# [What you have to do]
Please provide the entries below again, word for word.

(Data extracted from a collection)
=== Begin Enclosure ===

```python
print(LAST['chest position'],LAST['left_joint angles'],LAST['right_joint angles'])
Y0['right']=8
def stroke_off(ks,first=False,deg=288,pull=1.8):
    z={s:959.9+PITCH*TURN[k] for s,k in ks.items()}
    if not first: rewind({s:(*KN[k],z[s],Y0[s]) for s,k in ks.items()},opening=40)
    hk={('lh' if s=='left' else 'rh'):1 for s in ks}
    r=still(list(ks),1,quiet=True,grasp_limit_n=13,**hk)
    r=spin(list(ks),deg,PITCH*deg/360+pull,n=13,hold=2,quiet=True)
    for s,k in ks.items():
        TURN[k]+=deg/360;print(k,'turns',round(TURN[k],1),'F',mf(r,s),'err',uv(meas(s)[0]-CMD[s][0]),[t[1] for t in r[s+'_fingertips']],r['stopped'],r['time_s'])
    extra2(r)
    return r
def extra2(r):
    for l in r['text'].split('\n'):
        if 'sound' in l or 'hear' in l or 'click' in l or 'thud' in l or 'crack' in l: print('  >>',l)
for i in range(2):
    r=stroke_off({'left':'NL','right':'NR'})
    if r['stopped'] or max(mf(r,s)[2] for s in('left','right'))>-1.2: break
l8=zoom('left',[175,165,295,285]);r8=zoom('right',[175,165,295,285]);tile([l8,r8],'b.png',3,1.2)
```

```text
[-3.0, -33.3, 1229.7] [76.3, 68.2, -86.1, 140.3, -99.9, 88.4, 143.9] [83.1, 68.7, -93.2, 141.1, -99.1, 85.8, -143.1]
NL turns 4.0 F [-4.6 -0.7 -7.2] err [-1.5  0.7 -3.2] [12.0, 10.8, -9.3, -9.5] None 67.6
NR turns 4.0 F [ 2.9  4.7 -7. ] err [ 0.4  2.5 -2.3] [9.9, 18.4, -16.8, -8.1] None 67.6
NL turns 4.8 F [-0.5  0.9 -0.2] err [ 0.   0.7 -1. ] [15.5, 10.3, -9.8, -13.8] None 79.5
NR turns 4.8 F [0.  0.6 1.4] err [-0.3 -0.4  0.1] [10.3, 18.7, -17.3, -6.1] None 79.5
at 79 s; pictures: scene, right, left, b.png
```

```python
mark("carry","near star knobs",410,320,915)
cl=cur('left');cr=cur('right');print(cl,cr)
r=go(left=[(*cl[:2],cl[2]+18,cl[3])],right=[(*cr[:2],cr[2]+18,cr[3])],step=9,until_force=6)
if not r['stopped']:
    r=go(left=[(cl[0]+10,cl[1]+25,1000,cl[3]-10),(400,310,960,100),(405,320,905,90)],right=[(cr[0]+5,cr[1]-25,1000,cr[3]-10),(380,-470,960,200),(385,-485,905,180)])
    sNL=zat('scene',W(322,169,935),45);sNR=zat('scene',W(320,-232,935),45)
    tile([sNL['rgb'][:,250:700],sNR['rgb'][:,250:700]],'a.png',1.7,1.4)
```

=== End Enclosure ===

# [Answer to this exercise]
```python
print(LAST['chest position'],LAST['left_joint angles'],LAST['right_joint angles'])
Y0['right']=8
def stroke_off(ks,first=False,deg=288,pull=1.8):
    z={s:959.9+PITCH*TURN[k] for s,k in ks.items()}
    if not first: rewind({s:(*KN[k],z[s],Y0[s]) for s,k in ks.items()},opening=40)
    hk={('lh' if s=='left' else 'rh'):1 for s in ks}
    r=still(list(ks),1,quiet=True,grasp_limit_n=13,**hk)
    r=spin(list(ks),deg,PITCH*deg/360+pull,n=13,hold=2,quiet=True)
    for s,k in ks.items():
        TURN[k]+=deg/360;print(k,'turns',round(TURN[k],1),'F',mf(r,s),'err',uv(meas(s)[0]-CMD[s][0]),[t[1] for t in r[s+'_fingertips']],r['stopped'],r['time_s'])
    extra2(r)
    return r
def extra2(r):
    for l in r['text'].split('\n'):
        if 'sound' in l or 'hear' in l or 'click' in l or 'thud' in l or 'crack' in l: print('  >>',l)
for i in range(2):
    r=stroke_off({'left':'NL','right':'NR'})
    if r['stopped'] or max(mf(r,s)[2] for s in('left','right'))>-1.2: break
l8=zoom('left',[175,165,295,285]);r8=zoom('right',[175,165,295,285]);tile([l8,r8],'b.png',3,1.2)
```

```text
[-3.0, -33.3, 1229.7] [76.3, 68.2, -86.1, 140.3, -99.9, 88.4, 143.9] [83.1, 68.7, -93.2, 141.1, -99.1, 85.8, -143.1]
NL turns 4.0 F [-4.6 -0.7 -7.2] err [-1.5  0.7 -3.2] [12.0, 10.8, -9.3, -9.5] None 67.6
NR turns 4.0 F [ 2.9  4.7 -7. ] err [ 0.4  2.5 -2.3] [9.9, 18.4, -16.8, -8.1] None 67.6
NL turns 4.8 F [-0.5  0.9 -0.2] err [ 0.   0.7 -1. ] [15.5, 10.3, -9.8, -13.8] None 79.5
NR turns 4.8 F [0.  0.6 1.4] err [-0.3 -0.4  0.1] [10.3, 18.7, -17.3, -6.1] None 79.5
at 79 s; pictures: scene, right, left, b.png
```

```python
mark("carry","near star knobs",410,320,915)
cl=cur('left');cr=cur('right');print(cl,cr)
r=go(left=[(*cl[:2],cl[2]+18,cl[3])],right=[(*cr[:2],cr[2]+18,cr[3])],step=9,until_force=6)
if not r['stopped']:
    r=go(left=[(cl[0]+10,cl[1]+25,1000,cl[3]-10),(400,310,960,100),(405,320,905,90)],right=[(cr[0]+5,cr[1]-25,1000,cr[3]-10),(380,-470,960,200),(385,-485,905,180)])
    sNL=zat('scene',W(322,169,935),45);sNR=zat('scene',W(320,-232,935),45)
    tile([sNL['rgb'][:,250:700],sNR['rgb'][:,250:700]],'a.png',1.7,1.4)
```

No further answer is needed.